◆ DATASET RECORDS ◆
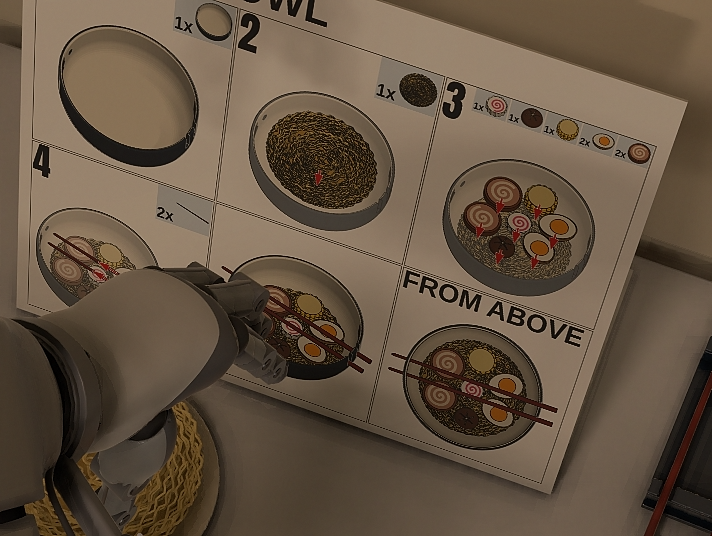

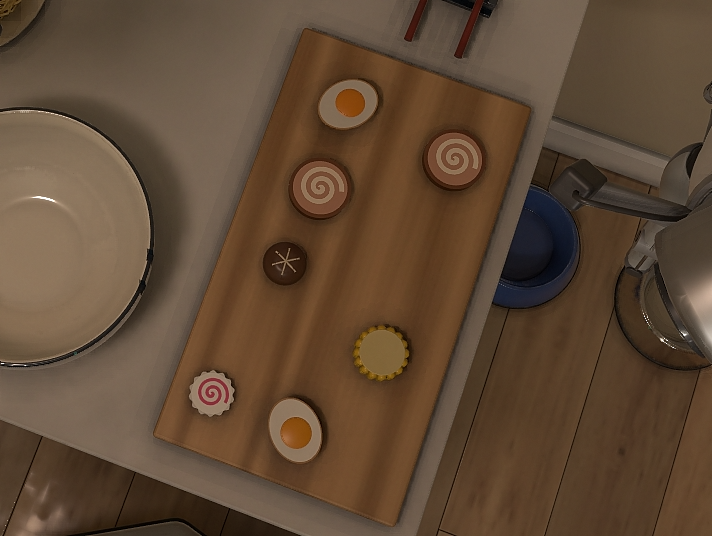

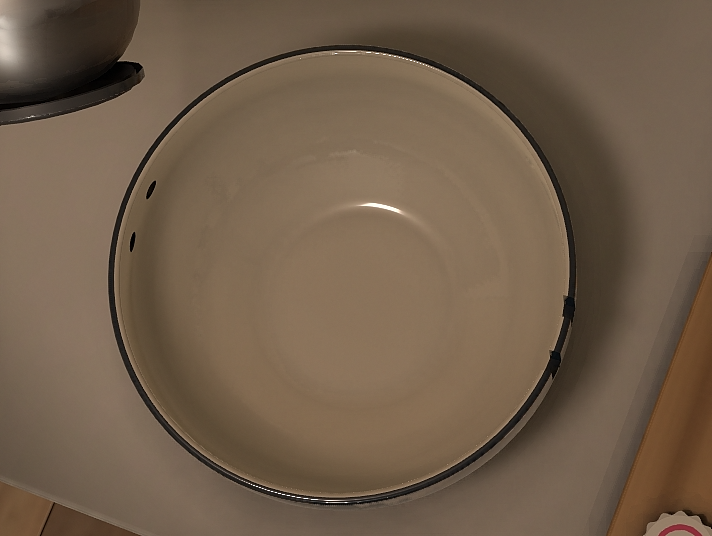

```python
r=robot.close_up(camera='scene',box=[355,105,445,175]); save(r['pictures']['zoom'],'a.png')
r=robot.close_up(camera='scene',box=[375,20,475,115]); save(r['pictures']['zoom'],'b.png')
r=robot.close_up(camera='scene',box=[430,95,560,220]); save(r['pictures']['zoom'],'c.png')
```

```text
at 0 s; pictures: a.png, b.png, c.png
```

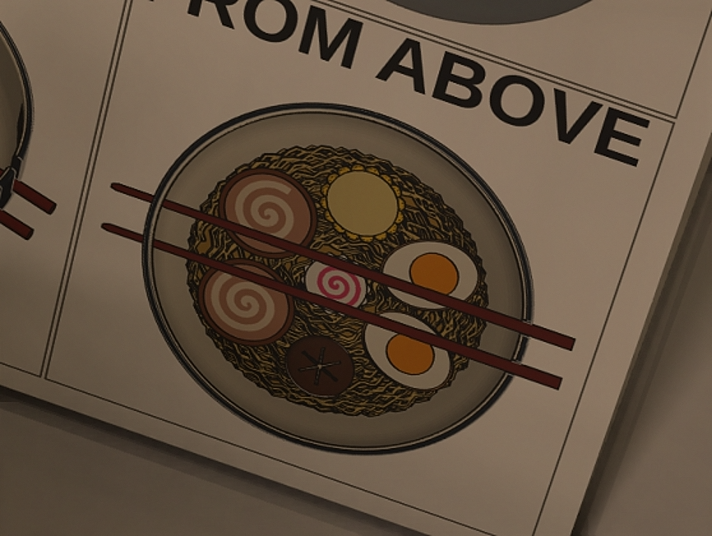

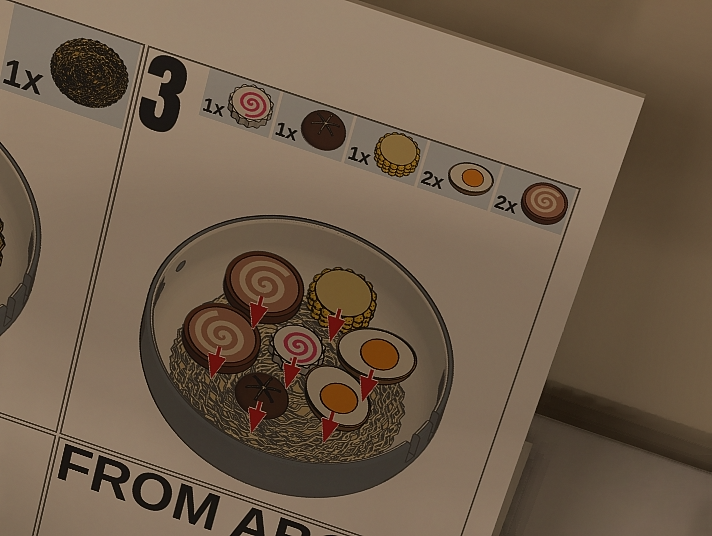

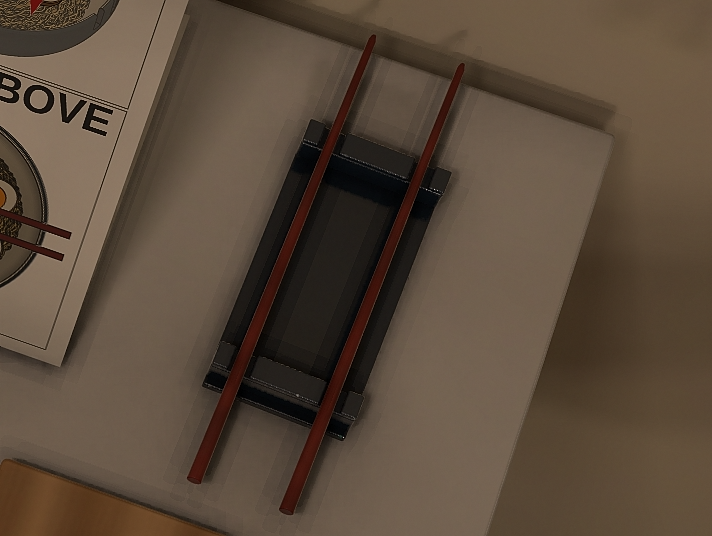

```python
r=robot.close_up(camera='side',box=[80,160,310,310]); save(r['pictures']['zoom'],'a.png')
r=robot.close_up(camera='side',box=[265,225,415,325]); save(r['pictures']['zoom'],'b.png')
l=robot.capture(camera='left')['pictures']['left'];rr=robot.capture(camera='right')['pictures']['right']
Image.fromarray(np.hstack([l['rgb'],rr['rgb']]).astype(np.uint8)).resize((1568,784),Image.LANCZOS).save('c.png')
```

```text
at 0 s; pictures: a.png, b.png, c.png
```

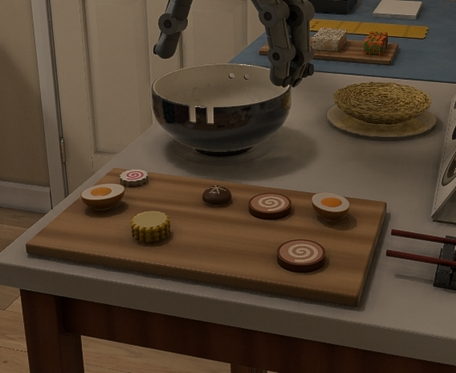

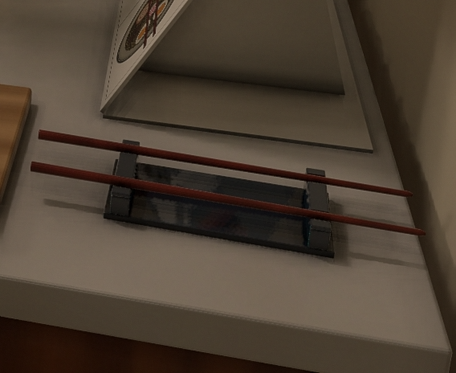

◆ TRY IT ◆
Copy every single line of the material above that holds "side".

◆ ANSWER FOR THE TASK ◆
r=robot.close_up(camera='side',box=[80,160,310,310]); save(r['pictures']['zoom'],'a.png')
r=robot.close_up(camera='side',box=[265,225,415,325]); save(r['pictures']['zoom'],'b.png')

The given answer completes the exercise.